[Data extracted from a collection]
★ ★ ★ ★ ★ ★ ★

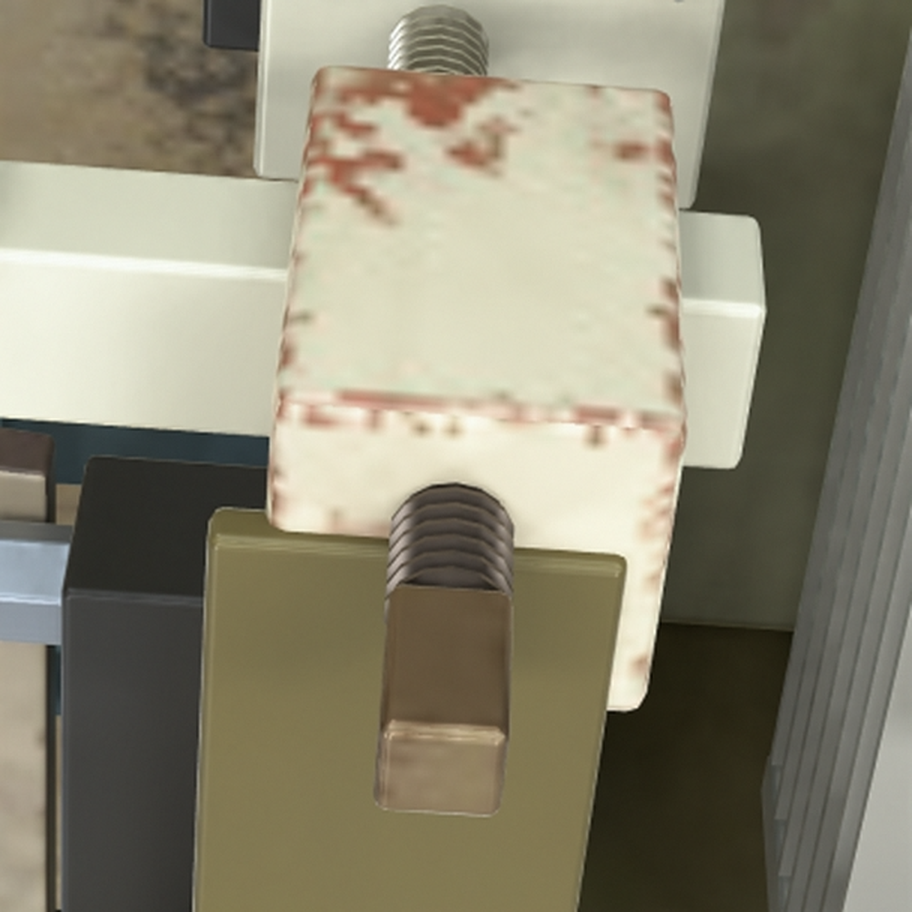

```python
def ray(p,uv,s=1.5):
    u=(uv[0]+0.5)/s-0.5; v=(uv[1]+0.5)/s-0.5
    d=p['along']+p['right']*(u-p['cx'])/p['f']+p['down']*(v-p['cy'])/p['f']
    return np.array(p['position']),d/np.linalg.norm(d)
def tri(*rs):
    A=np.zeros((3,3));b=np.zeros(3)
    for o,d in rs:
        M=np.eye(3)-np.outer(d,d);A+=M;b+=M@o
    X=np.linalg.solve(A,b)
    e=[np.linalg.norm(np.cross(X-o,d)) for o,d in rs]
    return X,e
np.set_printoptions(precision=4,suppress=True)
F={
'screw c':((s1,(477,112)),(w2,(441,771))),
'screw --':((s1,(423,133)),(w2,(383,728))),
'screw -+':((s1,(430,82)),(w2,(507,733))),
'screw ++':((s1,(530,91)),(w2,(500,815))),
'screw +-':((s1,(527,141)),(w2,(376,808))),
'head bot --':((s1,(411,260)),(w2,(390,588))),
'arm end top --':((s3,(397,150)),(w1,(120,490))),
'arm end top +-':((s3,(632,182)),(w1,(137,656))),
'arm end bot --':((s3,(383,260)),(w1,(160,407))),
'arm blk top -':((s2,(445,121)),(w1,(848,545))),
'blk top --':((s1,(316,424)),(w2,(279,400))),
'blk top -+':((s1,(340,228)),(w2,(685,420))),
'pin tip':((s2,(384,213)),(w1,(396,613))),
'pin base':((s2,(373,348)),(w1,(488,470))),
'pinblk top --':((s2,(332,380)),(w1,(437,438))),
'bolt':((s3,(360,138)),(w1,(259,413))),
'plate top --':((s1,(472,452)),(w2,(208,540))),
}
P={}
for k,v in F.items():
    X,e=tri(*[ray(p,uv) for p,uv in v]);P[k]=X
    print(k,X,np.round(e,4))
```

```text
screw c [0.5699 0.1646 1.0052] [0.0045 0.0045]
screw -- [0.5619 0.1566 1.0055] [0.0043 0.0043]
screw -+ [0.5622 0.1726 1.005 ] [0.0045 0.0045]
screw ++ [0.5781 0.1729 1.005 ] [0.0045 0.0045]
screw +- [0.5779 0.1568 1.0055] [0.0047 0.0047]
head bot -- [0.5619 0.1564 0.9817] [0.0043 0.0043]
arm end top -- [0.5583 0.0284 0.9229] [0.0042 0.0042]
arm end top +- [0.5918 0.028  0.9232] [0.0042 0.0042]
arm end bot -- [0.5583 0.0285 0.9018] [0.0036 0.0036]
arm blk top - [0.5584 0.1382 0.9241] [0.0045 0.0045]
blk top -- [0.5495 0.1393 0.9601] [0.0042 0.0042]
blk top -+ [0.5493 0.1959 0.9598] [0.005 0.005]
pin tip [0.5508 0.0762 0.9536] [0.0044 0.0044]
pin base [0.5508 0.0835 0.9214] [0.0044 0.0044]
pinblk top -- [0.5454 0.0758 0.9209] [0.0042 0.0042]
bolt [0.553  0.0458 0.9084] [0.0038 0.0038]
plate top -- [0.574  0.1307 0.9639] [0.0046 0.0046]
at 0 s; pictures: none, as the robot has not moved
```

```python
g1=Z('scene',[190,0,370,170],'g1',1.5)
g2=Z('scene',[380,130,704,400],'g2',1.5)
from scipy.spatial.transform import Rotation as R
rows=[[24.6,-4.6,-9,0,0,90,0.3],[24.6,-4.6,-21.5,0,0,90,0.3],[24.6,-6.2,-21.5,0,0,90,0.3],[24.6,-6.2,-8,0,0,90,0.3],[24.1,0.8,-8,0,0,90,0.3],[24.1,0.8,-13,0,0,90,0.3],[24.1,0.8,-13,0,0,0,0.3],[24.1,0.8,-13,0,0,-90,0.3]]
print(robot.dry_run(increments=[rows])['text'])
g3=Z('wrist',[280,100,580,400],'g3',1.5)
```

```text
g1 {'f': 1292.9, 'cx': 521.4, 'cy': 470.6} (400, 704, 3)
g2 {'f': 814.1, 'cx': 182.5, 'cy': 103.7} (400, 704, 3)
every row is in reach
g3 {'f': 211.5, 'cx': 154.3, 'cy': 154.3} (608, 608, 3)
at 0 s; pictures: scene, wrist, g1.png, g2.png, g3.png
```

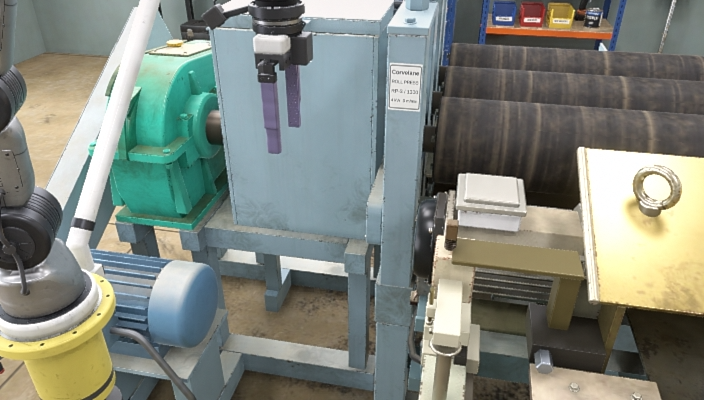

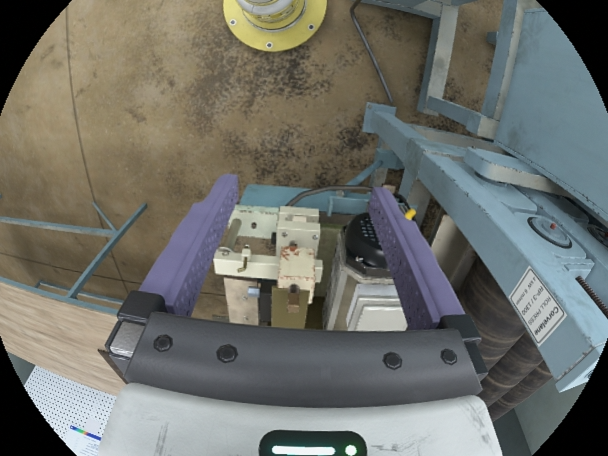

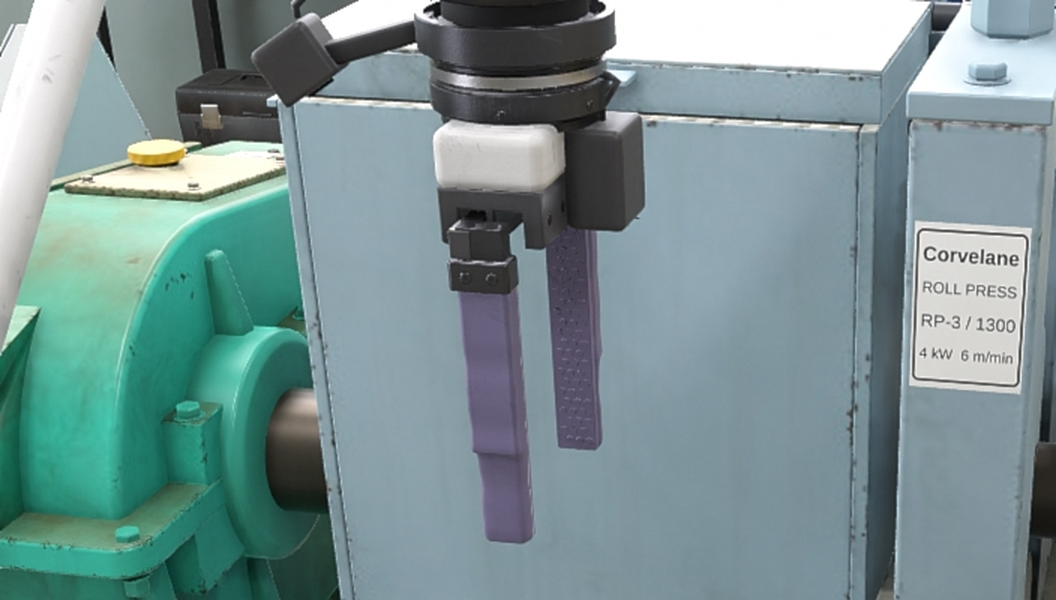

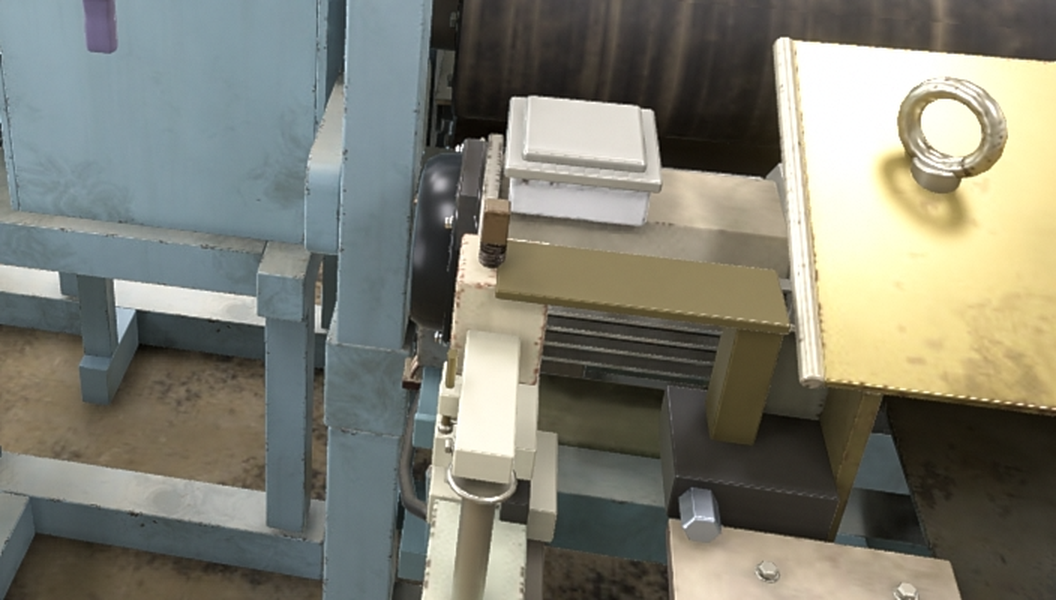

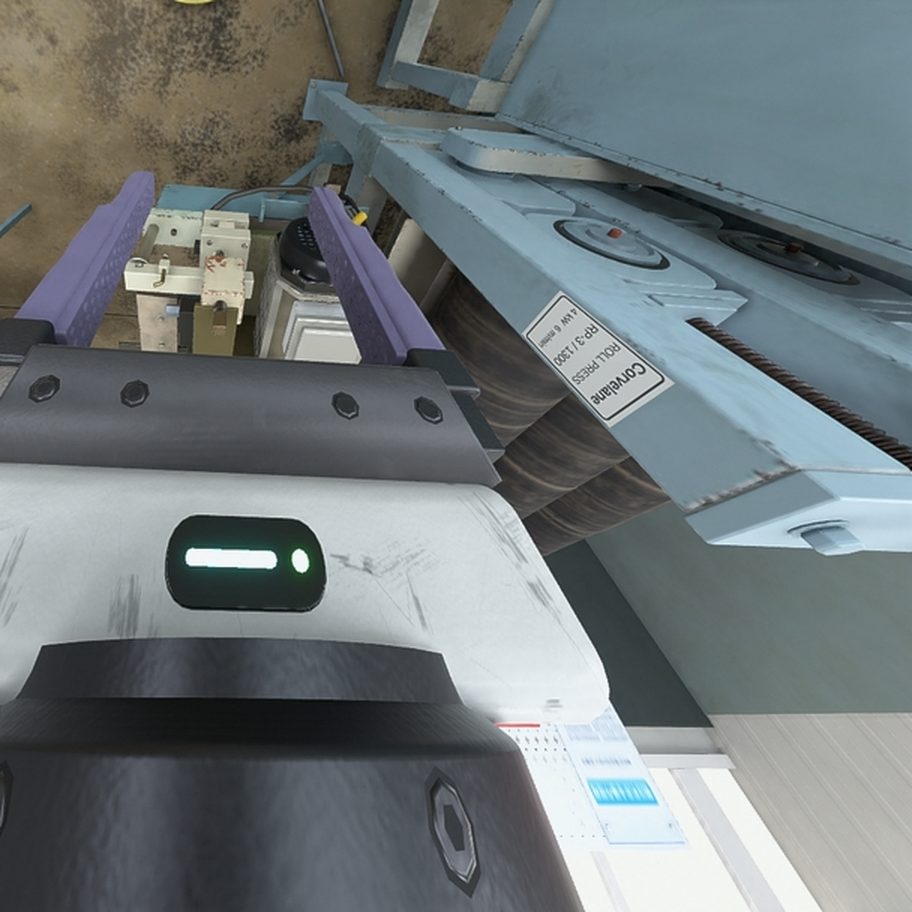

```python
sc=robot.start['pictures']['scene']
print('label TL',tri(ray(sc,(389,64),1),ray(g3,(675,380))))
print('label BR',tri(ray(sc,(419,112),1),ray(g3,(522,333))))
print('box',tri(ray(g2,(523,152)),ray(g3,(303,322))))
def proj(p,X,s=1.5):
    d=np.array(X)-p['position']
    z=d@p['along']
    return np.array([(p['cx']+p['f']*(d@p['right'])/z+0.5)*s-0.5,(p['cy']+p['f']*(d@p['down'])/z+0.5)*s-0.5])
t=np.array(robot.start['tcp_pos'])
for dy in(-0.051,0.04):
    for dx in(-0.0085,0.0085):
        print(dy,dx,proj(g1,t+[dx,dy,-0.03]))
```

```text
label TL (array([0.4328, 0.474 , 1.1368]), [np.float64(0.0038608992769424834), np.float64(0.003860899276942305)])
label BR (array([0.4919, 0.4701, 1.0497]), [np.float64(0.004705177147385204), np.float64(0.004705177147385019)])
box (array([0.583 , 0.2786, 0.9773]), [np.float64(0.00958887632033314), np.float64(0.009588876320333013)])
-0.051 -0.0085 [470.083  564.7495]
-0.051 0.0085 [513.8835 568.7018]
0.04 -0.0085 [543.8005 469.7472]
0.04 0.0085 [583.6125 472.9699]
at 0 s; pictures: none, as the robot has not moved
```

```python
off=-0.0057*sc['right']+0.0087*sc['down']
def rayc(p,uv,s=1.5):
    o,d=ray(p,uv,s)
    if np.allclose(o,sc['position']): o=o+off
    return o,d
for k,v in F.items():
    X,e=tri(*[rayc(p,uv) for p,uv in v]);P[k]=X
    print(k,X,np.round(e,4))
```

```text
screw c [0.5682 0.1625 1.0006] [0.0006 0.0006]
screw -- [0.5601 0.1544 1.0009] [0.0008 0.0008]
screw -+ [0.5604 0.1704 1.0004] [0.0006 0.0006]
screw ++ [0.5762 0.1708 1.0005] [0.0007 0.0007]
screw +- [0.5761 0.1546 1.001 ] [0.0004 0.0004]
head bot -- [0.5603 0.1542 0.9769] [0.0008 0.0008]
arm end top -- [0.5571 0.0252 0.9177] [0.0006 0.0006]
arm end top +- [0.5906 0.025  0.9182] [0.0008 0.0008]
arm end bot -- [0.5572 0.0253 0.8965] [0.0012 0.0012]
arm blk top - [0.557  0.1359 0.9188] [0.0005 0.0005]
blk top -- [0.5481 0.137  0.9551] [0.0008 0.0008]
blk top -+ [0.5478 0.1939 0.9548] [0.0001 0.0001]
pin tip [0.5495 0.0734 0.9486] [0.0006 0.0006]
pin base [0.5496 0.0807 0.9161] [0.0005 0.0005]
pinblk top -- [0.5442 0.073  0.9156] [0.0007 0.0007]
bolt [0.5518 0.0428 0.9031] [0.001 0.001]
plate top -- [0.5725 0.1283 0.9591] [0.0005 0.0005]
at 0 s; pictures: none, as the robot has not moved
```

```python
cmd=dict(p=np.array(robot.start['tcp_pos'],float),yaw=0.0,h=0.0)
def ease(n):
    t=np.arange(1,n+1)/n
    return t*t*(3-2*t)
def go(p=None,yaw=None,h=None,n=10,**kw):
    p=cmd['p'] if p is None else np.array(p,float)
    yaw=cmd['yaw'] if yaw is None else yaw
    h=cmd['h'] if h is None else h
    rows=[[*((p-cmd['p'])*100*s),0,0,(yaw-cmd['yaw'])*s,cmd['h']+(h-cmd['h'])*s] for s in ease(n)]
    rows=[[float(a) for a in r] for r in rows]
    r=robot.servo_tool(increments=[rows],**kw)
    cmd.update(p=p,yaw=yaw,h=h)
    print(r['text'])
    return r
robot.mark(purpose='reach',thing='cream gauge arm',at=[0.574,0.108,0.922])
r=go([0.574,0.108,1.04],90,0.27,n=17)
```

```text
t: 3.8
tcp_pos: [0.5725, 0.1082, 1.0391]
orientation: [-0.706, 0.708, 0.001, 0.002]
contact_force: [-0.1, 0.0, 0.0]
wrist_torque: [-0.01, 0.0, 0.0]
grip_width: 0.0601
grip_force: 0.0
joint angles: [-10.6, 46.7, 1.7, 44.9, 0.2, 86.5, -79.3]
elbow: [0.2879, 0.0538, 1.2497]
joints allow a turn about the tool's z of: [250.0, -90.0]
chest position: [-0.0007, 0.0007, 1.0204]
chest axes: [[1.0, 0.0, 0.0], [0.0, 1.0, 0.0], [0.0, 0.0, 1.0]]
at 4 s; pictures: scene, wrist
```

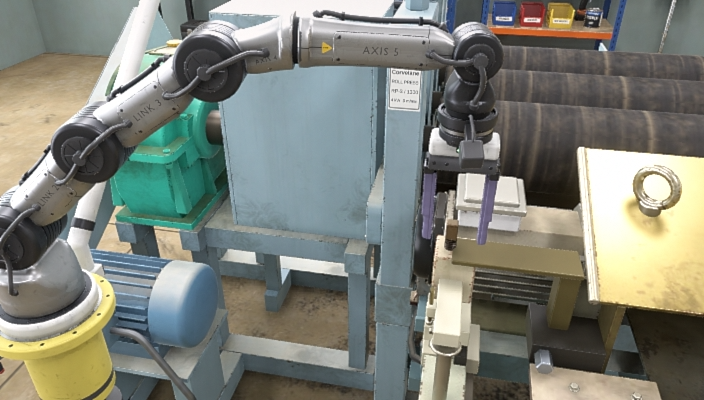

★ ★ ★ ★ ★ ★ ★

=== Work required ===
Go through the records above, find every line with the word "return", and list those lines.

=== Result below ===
    return np.array(p['position']),d/np.linalg.norm(d)
    return X,e
    return np.array([(p['cx']+p['f']*(d@p['right'])/z+0.5)*s-0.5,(p['cy']+p['f']*(d@p['down'])/z+0.5)*s-0.5])
    return o,d
    return t*t*(3-2*t)
    return r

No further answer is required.